Tengo
que deciros, que como la mayor parte de los ciudadanos de este país,
ni me considero violento ni pacifista, pero reconozco que lo que os
voy a contar a continuación me ha escandalizado.
La
empresa española Instalaza, fabricaba “bombas de racimo” que le
vendía, entre otros, a nuestro propio gobierno.

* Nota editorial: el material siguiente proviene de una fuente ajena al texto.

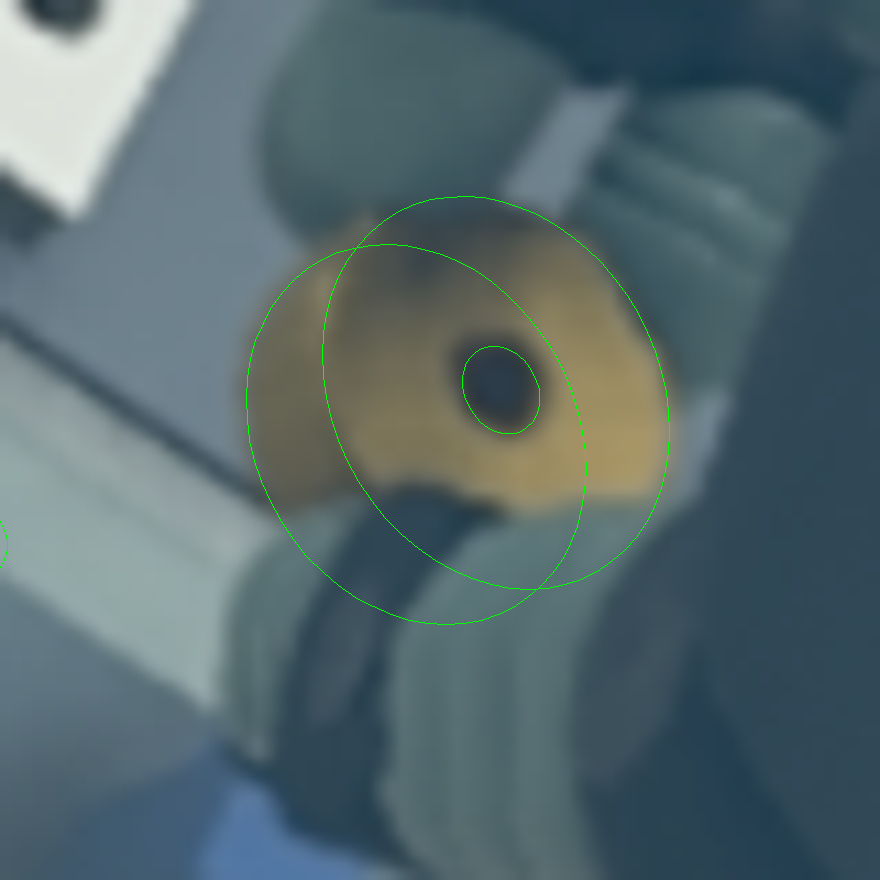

Al firmar España un
convenio internacional contra esas bombas, dejó de comprárselas.
Por lo que la empresa de armas denunció al Gobierno por
incumplimiento de contrato.
El
Gobierno cambió, el PSOE se fue y llego el Partido Popular, y a
Rajoy no se le ocurrió otra cosa que nombrar como ministro de
Defensa al representante de esa empresa. Ahora el fabricante,
convertido en ministro, pagará a su empresa, a Instalaza, una
indemnización de 40 millones de euros, y claro está, ese dinero
saldrá de los impuestos que todos pagamos.
Pedro
Morenés, actual Ministro de Defensa, fue consejero de la empresa de
fabricación de armamento Instalaza, entre 2005 y 2007, para
posteriormente ocupar el puesto de representante de la empresa hasta
el 4 de octubre de 2011, según recoge el Boletín Oficial del
Registro Mercantil.
El
Tratado de Dublín, prohibía a todos los países firmantes, el uso,
almacenamiento y fabricación de bombas de racimo.
La
indemnización que se le va a pagar a esta empresa es por el concepto
de “daño emergente y lucro cesante”.
Es
conocido, que Instalaza venderá la deuda a una tercera empresa que a
su vez la revenderá, así el ministro disimulará y dirá que no le
paga a su propia empresa.
Conviene
saber que las bombas de racimo, cuando son utilizadas, esparcen las
submuniciones que contienen y suelen mutilar a los mas débiles,
principalmente a los niños; muchas de ellas quedan semienterradas y
explotan al cabo de mucho tiempo, siendo una importante causa de las
mutilaciones que sufre la población civil en los países que sufren
o han sufrido una guerra. Las submuniciones tienen forma de pelotas
de tenis o de latas de refresco, algo que suele llamar mucho la
atención de los niños, principales víctimas de este armamento.
Las
actividades que realizaba el ministro Morenés eran legales, pero
para llegar a ser ministro de España entiendo que se debería mirar
mejor a lo que se ha dedicado la persona candidata al puesto, este
señor ganaba el dinero a costa de la muerte y del sufrimiento de las
personas del tercer mundo envueltas en conflictos bélicos. No creo
que en estos tiempos sea una buena tarjeta de visita para formar
parte del gobierno de una nación como España, donde la mayoría de
la población está tan sensibilizada con casos como el que nos
ocupa.
Estoy
seguro de que Mariano Rajoy podría haber optado por otra persona que
tuviese mas escrúpulos, pero como siempre se equivocó.